А разве на юге России, на территории теперешней Украины — кстати, все это звалось тогда Россией, единой и неделимой, — не наблюдали за погромами полицмейстеры? И разве в погромах участвовали одни, по тогдашней этнографической номенклатуре, малороссы, а великороссы, жившие, скажем, в Одессе, в Елисаветграде, в Киеве, стояли у окошка в белых перчатках и наблюдали? Вот так: еврей, если он уж решил послужить властям на совесть, можете смело положиться на него, будет служить на совесть. И если надо сказать на черное, что это белое, он скажет. И если надо сказать на белое, что это черное, он тоже скажет. И если надо будет доказать самому себе, что все это делается не под нажимом, а от всего сердца, он и это докажет себе. И ежели кто, не дай Бог, позволит себе усомниться в его чистосердечии или дать какое-нибудь свое толкование его душевным антраша, тот, не про нас будь сказано, станет ему первым врагом. Врагом на всю жизнь.

И все же даже у такого софиста течет в жилах не вода, а кровь — а кровь, сказано в Писании, это душа, — и сколько бы ни ломал, ни калечил, ни давил он в себе эту душу, но даже изломанная, искалеченная, раздавленная, она улучит момент и найдет способ себя заявить. Больше того, можно думать, это она сама, душа, направляет шаги человека, чтобы эти шаги привели к тому, к чему влечется она сама.

И вот пример. Ну, казалось бы, какое отношение имеют дельфины к иудеям? Никакого. Другое дело киты. Киты не только имеют прямое отношение, но, можно сказать, во тьме веков породнились с иудеями так, как не всегда человек с человеком породнится.

Когда Ионе, сыну Амафиину, было возвещено слово Господне: «Встань, иди в Ниневию — город великий и проповедуй в нем, ибо злодеяния его дошли до Меня», — Иона не нашел ничего более разумного, как бежать от лица Господня на корабле, который отправлялся в Фарсис. Но, Боже мой, каким же глупцом надо быть, чтобы понадеяться, уплывши в чужие края, укрыться таким способом от ока Господня!

Даже еще не достигши чужой земли, уже в открытом море Иона, вместе с теми, кто, хотя и не ведая, дал ему приют в его богопротивном предприятии, оказался на краю гибели.
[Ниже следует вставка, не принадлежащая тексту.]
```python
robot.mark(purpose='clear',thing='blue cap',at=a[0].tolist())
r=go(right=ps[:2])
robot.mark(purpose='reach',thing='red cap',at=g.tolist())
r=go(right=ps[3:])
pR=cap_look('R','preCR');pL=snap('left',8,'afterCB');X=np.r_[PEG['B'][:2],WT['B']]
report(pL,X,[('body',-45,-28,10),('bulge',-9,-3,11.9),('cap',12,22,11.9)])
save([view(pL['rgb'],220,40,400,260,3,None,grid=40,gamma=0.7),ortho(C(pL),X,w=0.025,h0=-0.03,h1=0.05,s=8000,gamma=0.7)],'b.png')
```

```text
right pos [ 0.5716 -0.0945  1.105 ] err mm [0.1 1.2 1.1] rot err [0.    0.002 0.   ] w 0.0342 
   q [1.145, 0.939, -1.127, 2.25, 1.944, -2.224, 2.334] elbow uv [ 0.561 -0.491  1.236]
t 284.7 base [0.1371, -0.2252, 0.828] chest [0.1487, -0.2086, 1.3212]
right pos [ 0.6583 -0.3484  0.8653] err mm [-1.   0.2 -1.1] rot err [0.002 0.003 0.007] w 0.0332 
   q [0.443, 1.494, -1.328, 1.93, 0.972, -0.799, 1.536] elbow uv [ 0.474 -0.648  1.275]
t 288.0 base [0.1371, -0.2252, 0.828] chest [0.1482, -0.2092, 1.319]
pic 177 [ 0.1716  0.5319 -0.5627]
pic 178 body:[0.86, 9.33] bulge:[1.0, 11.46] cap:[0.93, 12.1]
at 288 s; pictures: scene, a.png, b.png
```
Сделалась на море великая буря, и корабль готов был разбиться, и устрашились корабельщики, Иона же спустился во внутренность корабля, лег и крепко заснул. Корабельщики тем временем бросили жребий, чтобы узнать, за кого постигла их эта беда. И пал жребий на Иону.

Тогда сказали корабельщики: «Скажи нам, за кого постигла нас эта беда? Какое твое занятие, и откуда идешь ты? Где твоя страна, и из какого ты народа?»

Иона сказал им: «Я — Еврей, чту Господа Бога небес, сотворившего море и сушу». Устрашились люди страхом великим, ибо узнали, что бежит Иона от лица Господня. Море не переставало волноваться, и сказал Иона им: «Возьмите меня и бросьте меня в море, — и море утихнет для вас, ибо я знаю, что ради меня постигла вас эта великая буря».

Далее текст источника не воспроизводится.